Kinetic Mechanism and Catalysis of a Native-state Prolyl Isomerization Reaction

Abstract

Folding of tendamistat is a rapid two-state process for the majority of the unfolded molecules. In fluorescence-monitored refolding kinetics about 8% of the unfolded molecules fold slowly (λ=0.083 s −1), limited by peptidyl-prolyl cis– trans isomerization. This is significantly less than expected from the presence of three trans prolyl-peptide bonds in the native state. In interrupted refolding experiments we detected an additional very slow folding reaction (λ=0.008 s −1 at pH 2) with an amplitude of about 12%. This reaction is caused by the interconversion of a highly structured intermediate to native tendamistat. The intermediate has essentially native spectroscopic properties and about 2% of it remain populated in equilibrium after folding is complete. Catalysis by human cyclophilin 18 identifies this very slow reaction as a prolyl isomerization reaction. This shows that prolyl-isomerases are able to efficiently catalyze native state isomerization reactions, which allows them to influence biologically important regulatory conformational transitions.
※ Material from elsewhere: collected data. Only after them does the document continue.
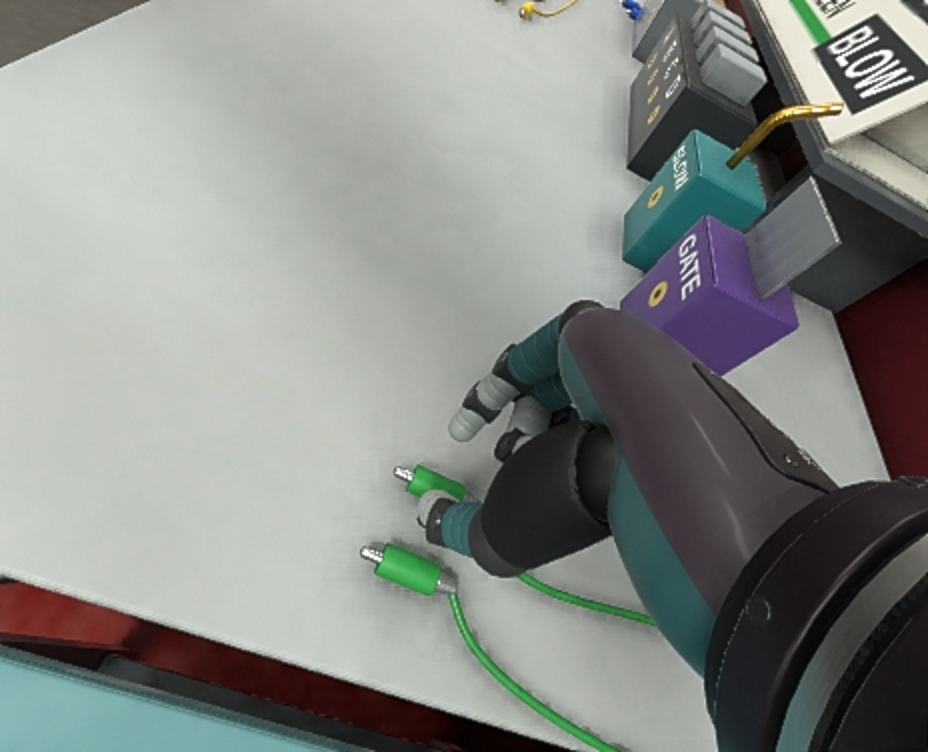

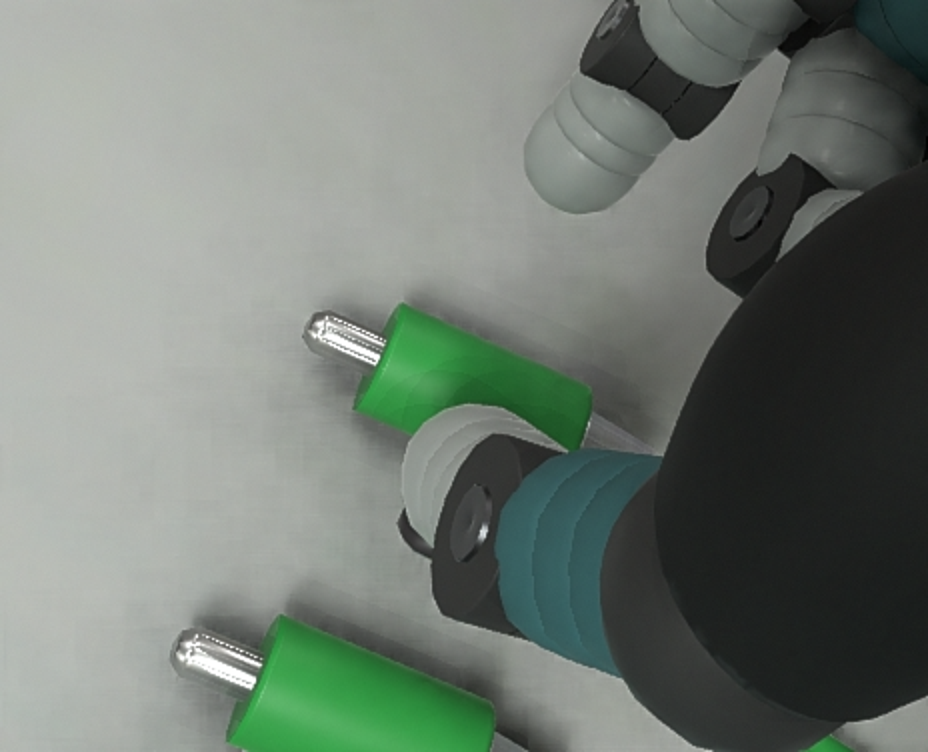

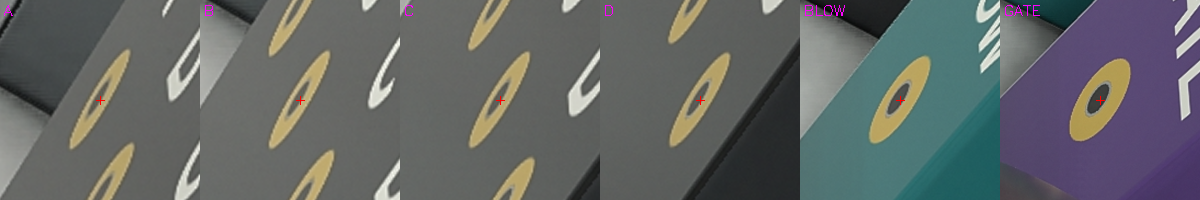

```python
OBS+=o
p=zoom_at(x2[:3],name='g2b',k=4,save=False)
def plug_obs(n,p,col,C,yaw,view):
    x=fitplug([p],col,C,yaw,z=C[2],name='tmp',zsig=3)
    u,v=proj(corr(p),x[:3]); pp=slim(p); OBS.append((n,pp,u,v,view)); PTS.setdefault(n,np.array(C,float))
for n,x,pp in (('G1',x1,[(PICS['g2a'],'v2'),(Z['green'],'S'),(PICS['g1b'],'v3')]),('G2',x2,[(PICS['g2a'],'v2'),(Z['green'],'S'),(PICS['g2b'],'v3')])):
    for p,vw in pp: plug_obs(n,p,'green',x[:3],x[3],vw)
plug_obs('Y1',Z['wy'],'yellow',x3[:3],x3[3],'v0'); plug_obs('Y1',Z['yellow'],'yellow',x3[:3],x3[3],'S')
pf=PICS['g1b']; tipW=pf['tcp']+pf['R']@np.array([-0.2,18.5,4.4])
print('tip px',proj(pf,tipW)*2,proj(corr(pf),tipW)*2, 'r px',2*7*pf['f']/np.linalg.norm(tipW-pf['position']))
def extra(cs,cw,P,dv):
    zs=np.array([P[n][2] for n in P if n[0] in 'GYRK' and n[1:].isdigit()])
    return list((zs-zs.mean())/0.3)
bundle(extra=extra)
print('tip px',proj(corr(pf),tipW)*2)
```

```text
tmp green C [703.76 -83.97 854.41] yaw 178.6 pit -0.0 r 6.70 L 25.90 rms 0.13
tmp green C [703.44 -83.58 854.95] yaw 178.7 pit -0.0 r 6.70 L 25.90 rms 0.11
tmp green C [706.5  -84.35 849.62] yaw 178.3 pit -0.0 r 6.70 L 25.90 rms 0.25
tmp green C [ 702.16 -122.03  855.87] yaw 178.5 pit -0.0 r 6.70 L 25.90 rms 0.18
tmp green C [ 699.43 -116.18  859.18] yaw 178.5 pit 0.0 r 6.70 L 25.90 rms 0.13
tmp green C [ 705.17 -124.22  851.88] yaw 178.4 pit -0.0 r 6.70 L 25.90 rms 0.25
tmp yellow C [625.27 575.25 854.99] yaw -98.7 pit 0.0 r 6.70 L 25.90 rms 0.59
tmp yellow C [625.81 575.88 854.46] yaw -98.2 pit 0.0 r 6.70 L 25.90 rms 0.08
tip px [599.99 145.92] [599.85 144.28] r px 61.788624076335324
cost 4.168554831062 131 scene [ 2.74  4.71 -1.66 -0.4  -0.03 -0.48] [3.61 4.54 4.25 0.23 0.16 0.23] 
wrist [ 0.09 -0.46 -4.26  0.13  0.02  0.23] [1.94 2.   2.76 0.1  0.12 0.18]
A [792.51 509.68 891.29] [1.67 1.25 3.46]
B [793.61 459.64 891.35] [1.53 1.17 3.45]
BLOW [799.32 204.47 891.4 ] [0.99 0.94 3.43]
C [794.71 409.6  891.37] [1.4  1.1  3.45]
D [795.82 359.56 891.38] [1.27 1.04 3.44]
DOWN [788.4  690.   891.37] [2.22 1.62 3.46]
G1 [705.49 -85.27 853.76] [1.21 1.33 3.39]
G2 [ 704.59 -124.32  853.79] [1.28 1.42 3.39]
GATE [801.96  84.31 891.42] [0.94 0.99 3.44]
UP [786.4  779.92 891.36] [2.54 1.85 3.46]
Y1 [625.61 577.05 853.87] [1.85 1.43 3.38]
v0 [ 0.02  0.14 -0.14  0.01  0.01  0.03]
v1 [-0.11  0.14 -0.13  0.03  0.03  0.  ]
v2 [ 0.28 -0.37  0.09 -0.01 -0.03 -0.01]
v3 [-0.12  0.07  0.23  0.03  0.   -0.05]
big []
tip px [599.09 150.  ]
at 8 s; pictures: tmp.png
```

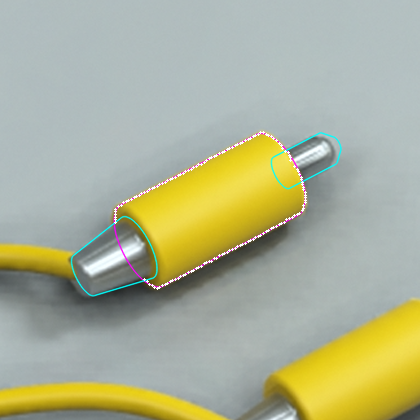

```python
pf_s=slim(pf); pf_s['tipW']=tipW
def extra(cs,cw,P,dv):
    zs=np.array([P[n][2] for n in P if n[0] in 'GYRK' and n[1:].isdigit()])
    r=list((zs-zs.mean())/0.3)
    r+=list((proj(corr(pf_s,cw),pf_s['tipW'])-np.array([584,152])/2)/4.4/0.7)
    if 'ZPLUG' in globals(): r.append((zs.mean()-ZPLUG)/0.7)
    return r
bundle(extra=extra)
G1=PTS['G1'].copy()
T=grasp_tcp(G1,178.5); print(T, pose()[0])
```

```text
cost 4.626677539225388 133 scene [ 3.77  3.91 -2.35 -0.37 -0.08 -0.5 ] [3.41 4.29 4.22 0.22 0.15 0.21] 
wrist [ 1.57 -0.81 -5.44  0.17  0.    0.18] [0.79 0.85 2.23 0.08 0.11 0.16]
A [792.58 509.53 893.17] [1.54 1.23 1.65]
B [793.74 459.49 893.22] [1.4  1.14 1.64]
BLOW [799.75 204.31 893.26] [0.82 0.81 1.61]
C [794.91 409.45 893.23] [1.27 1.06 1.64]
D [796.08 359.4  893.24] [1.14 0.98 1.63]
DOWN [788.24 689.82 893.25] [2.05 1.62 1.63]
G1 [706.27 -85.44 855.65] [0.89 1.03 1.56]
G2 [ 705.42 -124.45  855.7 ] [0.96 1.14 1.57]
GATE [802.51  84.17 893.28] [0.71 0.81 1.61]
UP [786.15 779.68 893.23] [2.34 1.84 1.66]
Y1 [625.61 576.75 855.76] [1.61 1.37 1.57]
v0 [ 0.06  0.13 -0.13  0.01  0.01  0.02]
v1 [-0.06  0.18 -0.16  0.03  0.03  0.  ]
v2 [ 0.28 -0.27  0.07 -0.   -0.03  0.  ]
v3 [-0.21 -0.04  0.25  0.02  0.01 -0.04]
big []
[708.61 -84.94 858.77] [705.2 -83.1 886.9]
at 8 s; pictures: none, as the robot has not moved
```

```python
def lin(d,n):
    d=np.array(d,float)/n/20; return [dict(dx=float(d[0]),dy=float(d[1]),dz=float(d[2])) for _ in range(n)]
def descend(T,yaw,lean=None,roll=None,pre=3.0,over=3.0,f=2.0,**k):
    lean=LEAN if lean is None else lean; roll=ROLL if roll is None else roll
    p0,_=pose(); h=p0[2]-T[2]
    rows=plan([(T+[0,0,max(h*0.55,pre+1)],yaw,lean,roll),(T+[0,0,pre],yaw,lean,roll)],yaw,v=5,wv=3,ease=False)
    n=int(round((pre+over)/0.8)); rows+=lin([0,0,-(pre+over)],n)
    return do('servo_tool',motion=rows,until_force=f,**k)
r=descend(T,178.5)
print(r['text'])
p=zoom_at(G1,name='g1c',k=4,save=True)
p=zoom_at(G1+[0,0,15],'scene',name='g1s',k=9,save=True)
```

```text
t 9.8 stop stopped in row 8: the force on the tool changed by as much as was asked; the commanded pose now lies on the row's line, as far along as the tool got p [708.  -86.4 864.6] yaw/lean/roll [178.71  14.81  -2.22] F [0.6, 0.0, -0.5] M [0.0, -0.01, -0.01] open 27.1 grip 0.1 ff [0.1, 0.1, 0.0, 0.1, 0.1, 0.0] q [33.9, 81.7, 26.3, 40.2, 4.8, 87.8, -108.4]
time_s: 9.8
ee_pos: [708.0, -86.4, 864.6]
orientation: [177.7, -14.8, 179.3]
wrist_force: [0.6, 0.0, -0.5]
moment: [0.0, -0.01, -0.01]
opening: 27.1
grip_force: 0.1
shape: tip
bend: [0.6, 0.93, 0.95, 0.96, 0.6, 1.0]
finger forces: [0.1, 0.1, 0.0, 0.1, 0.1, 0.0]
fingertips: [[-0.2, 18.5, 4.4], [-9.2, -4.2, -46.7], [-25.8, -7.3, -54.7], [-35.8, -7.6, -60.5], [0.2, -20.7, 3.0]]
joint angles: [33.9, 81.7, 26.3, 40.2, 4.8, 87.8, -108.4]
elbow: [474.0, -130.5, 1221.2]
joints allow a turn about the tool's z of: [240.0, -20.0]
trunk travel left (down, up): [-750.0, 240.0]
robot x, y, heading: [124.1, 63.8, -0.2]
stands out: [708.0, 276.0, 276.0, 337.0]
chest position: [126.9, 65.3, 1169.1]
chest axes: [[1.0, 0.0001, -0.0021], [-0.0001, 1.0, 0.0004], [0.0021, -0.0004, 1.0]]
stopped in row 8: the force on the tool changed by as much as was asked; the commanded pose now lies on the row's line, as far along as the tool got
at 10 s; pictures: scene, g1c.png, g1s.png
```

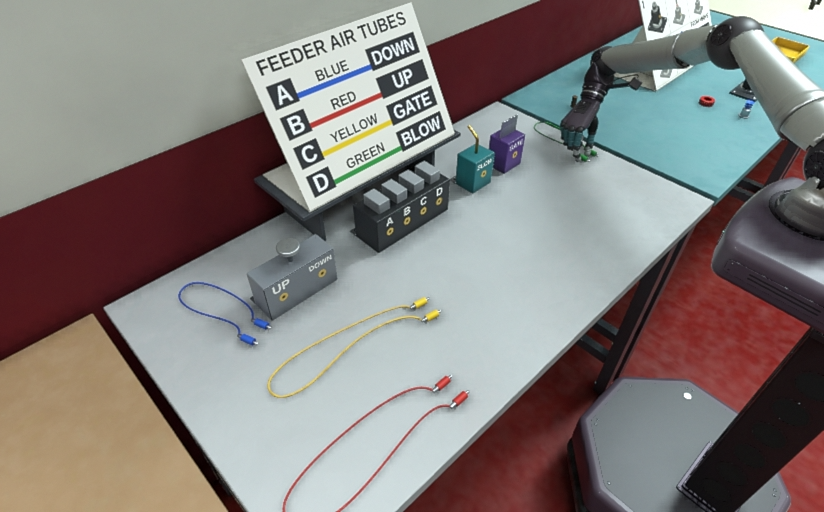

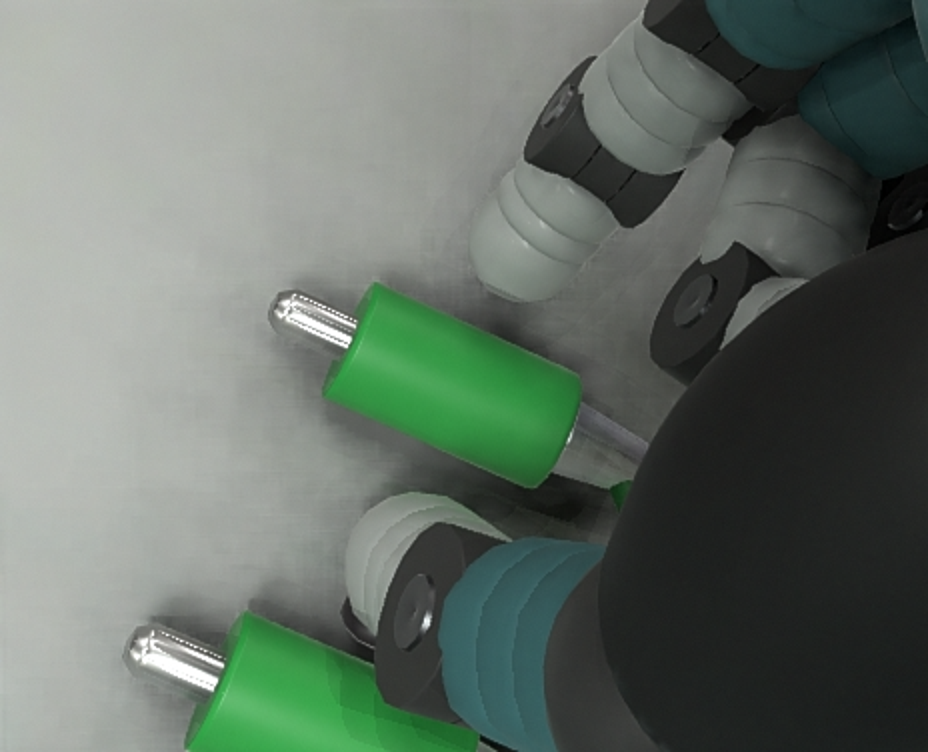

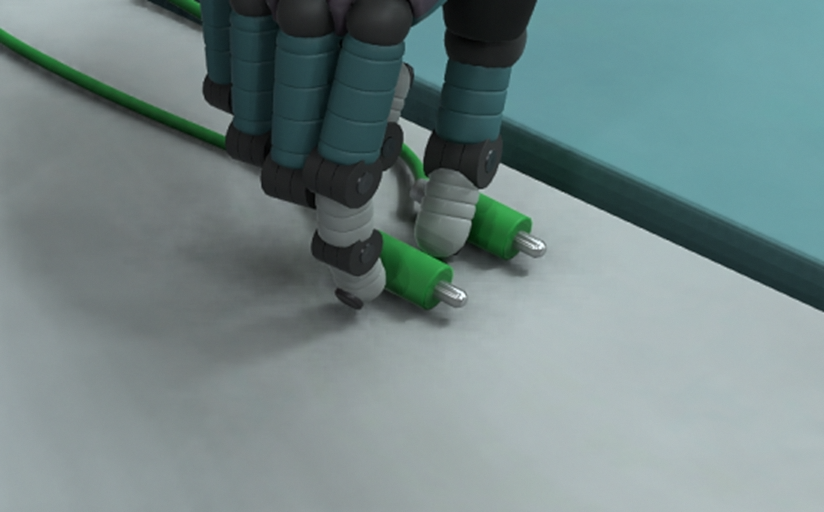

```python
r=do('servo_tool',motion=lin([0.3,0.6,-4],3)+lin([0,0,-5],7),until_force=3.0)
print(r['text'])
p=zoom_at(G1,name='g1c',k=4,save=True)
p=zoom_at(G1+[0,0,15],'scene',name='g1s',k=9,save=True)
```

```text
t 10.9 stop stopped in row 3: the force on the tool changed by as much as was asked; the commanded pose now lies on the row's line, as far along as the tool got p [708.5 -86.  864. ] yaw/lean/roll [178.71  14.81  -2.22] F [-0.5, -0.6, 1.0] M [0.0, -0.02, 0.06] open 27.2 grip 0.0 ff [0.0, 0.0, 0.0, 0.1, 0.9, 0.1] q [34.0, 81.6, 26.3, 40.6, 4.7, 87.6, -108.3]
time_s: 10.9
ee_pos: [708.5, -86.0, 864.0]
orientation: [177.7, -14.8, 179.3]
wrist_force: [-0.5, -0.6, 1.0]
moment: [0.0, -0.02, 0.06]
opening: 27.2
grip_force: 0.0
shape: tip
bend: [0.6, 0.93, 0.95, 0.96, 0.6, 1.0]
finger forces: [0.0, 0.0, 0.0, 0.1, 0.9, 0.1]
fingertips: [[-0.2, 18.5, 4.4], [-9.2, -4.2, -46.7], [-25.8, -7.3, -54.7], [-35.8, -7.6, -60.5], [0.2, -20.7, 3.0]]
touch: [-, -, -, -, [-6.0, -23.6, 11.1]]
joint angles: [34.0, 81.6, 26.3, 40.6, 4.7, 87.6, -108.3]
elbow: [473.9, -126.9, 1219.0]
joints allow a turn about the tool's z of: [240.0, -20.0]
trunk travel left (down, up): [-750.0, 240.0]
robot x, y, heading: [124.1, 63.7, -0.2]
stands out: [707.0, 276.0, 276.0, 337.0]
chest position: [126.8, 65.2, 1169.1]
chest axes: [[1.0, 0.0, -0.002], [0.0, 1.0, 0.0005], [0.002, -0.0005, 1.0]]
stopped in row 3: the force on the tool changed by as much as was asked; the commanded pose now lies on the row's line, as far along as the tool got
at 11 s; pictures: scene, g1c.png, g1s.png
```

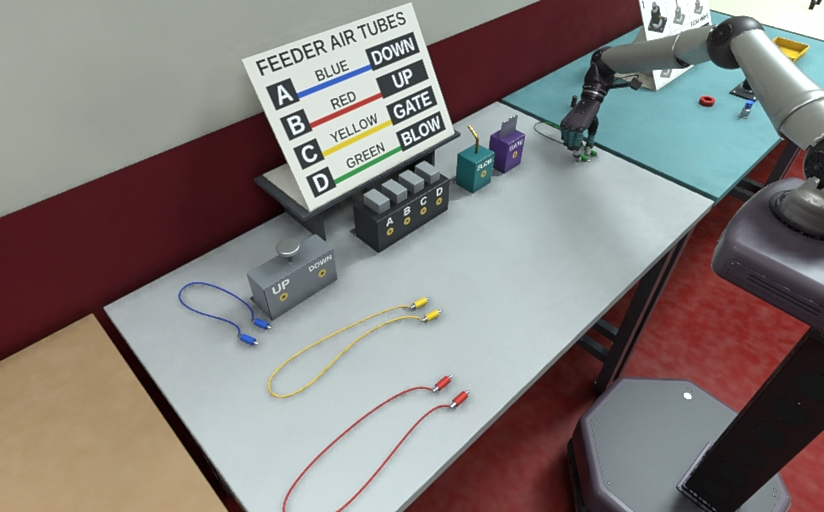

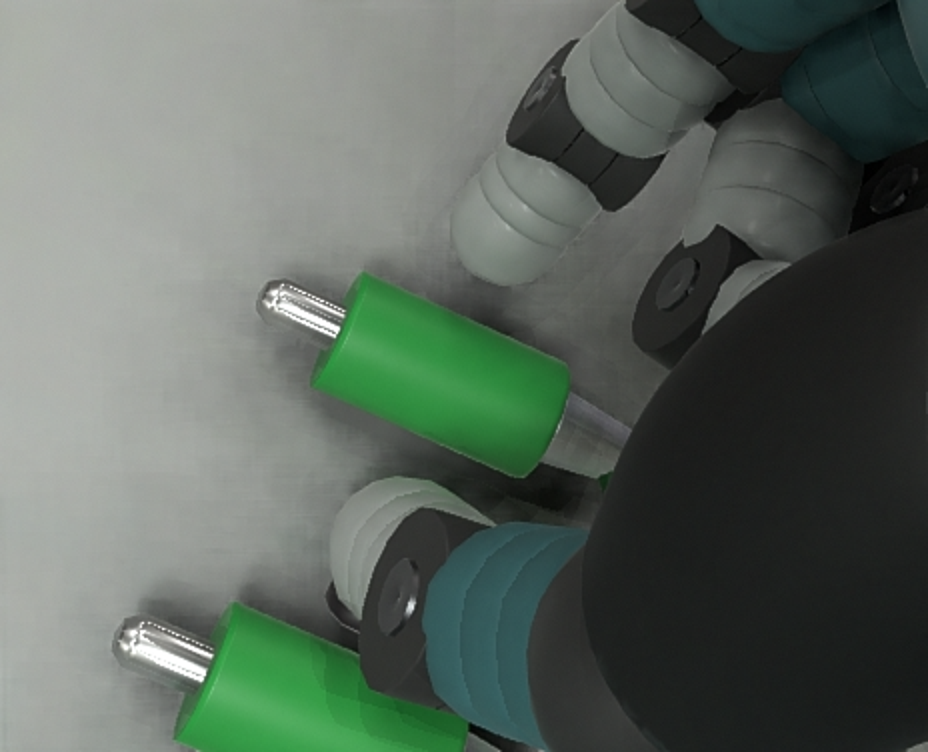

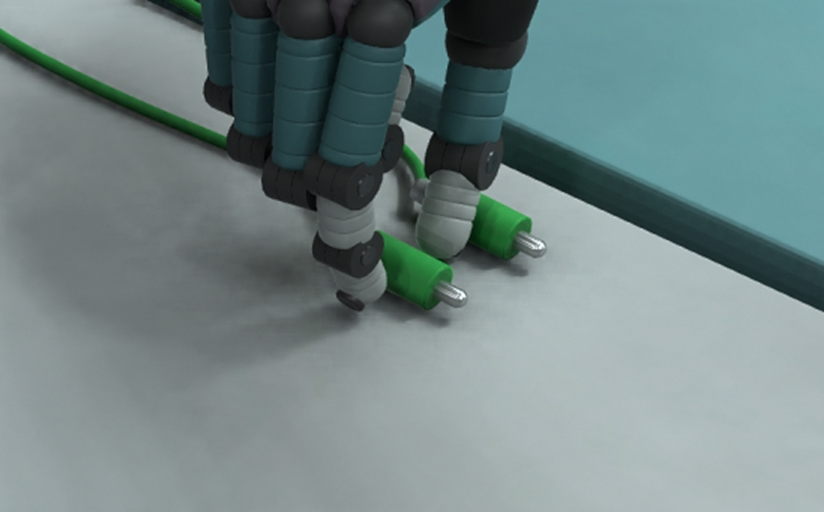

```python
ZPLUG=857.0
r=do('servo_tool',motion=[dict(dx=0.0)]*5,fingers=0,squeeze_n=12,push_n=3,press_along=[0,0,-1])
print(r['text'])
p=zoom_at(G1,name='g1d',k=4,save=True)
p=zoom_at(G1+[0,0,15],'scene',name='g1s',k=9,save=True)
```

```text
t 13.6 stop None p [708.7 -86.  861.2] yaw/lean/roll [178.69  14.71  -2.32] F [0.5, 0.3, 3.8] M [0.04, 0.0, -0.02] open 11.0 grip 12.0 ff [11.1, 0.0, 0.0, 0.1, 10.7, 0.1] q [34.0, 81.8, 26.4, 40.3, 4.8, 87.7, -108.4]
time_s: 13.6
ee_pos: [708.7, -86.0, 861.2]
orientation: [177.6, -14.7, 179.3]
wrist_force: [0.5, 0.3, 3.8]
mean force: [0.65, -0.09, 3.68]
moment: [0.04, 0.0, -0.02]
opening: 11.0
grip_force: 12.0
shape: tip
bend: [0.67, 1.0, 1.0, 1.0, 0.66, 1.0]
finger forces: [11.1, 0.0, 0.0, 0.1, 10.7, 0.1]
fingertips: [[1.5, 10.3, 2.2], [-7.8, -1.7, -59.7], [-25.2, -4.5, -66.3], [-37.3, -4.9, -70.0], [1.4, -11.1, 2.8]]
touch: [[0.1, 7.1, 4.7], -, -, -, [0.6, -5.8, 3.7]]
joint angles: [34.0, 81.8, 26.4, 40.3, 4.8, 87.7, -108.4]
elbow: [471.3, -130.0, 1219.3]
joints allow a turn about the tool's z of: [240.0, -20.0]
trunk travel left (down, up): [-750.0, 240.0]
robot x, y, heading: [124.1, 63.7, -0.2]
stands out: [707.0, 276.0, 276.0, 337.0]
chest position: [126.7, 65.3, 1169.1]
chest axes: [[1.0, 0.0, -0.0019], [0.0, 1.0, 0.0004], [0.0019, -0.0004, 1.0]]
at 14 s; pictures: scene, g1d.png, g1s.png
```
Folding kinetics of the proline variants P7A, P9A, P50A and P7A/P9A show that the very slow reaction is due to isomerization of the Glu6-Pro7 and Ala8-Pro9 peptide bonds, which are located in a region that makes strong backbone and side-chain interactions to both β-sheets. In the P50A variant the very slow isomerization reaction is still present but native state heterogeneity is not observed any more, indicating a long-range destabilizing effect on the alternative native state relative to N. These results enable us to include all prolyl and non-prolyl peptide bond isomerization reactions in the folding mechanism of tendamistat and to characterize the kinetic mechanism and the energetics of a native-state prolyl isomerization reaction.